Le Conseil de l’Europe a d’ailleurs réaffirmé « le droit de tout être humain, en particulier des femmes, au respect de son intégrité physique et à la libre disposition de son corps. » (2) De même, la Cour européenne a précisé que « dans les législations régissant l’IVG, l’enfant à naitre n’est pas considéré comme une personne directement bénéficiaire de l’article 2 de la Convention. » (3) « Son droit à la vie, s’il existe, se trouve implicitement limité par les droits et intérêts de sa mère. » (4)
L’ONU a quant à elle rappelé que « les droits de la femme incluent le droit d’avoir le contrôle et de décider de manière libre et responsable de sa sexualité, de sa santé sexuelle et reproductive, sans pressions, discriminations et violences » (5) et que « les Nations devaient garantir, pour toutes les femmes et les filles, un droit d’accès à l’avortement, considéré comme faisant partie de leurs droits de l’homme. » (6) L’ONU estime ainsi que l’IVG est un droit de l’Homme en raison du lien entre l’accès à l’IVG et le standard le plus élevé de santé physique et mentale.
Reconnu comme droit de l’homme à part entière par les institutions internationales, l’avortement est donc défendu par de nombreuses associations.
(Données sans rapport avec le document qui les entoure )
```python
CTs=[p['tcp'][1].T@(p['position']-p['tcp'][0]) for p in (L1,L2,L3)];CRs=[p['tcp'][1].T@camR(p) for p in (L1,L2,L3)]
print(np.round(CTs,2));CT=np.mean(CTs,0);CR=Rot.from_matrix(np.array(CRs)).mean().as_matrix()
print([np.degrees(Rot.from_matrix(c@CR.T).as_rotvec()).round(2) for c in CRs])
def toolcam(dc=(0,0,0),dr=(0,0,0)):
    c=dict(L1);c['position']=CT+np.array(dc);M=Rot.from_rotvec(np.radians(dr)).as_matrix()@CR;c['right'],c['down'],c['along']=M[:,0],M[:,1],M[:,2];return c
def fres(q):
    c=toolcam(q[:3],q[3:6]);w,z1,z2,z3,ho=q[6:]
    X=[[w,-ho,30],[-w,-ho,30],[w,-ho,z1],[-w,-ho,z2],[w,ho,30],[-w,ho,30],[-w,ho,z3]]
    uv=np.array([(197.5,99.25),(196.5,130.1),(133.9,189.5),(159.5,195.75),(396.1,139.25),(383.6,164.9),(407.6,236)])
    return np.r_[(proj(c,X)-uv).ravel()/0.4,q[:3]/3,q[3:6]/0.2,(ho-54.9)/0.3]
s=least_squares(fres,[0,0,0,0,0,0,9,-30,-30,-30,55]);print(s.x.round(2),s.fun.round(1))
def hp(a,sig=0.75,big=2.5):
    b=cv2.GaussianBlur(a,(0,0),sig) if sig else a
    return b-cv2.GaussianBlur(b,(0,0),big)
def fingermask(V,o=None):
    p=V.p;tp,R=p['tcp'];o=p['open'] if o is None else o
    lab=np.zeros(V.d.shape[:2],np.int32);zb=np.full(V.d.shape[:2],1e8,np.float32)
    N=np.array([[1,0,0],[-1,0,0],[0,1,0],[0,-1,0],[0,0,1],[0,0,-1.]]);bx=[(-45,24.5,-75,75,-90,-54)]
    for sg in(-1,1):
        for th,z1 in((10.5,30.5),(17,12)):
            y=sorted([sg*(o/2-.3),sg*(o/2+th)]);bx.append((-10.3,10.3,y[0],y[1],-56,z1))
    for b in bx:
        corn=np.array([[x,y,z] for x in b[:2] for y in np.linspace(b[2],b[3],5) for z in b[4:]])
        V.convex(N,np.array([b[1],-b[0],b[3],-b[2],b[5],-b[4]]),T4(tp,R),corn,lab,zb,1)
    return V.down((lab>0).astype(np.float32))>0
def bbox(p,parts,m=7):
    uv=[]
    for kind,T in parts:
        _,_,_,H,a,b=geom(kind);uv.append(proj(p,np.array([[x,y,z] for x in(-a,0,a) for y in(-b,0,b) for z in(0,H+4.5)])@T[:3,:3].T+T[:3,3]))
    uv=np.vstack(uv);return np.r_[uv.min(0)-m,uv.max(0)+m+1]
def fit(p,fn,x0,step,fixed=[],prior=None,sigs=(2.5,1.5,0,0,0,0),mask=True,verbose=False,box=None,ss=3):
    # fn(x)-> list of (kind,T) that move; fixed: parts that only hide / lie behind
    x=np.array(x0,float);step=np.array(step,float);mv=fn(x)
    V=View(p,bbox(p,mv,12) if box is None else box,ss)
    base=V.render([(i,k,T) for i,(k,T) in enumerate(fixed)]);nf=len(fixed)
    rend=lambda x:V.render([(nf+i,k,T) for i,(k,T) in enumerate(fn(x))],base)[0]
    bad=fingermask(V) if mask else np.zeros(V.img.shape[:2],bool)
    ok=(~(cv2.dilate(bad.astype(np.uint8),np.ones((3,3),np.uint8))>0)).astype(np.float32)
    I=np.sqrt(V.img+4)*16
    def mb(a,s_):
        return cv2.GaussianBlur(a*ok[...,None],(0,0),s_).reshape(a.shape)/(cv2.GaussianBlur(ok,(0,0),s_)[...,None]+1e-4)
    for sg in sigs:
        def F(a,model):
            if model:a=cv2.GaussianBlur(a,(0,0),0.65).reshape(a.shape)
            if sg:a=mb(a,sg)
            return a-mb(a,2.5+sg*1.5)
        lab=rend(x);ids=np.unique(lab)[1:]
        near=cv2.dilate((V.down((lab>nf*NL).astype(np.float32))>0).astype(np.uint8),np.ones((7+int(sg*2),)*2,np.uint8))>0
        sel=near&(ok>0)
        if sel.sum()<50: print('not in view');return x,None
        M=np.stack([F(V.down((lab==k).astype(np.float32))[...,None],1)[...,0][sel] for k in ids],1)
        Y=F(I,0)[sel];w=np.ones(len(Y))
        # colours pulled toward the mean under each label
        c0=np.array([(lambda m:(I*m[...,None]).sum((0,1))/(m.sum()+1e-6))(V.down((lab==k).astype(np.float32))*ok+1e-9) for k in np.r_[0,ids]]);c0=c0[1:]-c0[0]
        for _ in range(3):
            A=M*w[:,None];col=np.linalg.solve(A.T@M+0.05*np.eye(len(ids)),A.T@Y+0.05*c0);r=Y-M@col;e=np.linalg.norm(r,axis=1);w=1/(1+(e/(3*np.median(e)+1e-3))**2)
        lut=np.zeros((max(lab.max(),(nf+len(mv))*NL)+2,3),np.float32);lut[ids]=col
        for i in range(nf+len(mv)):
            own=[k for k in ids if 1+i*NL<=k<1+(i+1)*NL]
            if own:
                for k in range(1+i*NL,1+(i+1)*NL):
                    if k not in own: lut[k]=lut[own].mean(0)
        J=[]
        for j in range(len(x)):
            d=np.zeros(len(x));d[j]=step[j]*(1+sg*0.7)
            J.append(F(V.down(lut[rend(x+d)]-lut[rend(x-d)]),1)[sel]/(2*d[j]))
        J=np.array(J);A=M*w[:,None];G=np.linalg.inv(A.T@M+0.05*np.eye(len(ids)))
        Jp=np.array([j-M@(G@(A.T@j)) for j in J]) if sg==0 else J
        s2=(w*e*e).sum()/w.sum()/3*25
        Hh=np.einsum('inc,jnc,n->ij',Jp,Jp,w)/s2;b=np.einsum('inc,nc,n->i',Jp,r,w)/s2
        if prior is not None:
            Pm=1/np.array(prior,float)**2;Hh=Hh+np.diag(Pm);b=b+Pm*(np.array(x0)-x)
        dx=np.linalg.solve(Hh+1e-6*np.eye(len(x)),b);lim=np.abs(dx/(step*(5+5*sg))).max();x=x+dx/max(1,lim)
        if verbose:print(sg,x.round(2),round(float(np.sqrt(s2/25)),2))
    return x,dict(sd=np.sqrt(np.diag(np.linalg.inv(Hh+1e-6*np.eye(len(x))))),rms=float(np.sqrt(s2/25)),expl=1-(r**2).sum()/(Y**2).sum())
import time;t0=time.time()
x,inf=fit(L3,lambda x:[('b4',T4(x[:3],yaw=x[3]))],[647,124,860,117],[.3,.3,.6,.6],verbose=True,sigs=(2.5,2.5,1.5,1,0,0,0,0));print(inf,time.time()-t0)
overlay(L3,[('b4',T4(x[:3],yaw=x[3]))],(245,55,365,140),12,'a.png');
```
Pour exemple, La Ligue des droits de l’Homme est signataire de la Charte de la Plateforme « AbortionRight ».
Malgré tout, parler d’avortement redevient peu à peu un tabou.
En conséquence, il est désormais urgent, en Belgique :
– de garantir un accès aisé et anonyme à l’IVG pour toutes les filles et femmes,
– de rendre effectifs les cours d’éducation à la vie relationnelle, affective et sexuelle dans les écoles,
– d’augmenter l’accessibilité de la contraception ;
– d’inscrire dans le cursus universitaire de tous les étudiants en médecine une formation à l’IVG ;
– de poser, 30 ans après la mort de Willy Peers, des gestes forts pour faire connaître le combat de cet homme dont le courage a permis de mettre en lumière la nécessité de dépénaliser l’avortement en Belgique.
(1) http://www.who.int/reproductivehealth/publications/unsafe_abortion/fr/
(2) Résolution de 2008 de l’Assemblée parlementaire du Conseil de l’Europe.
(3) CEDH, arrêt du 8 juillet 2004, affaire Vo c. France, n°53924/00, §80.
(4) Idem.
(5) Programme d’action de Beijing de 1995.
(6) Rapport du Comité des droits de l’Homme de l’ONU du 3 août 2011.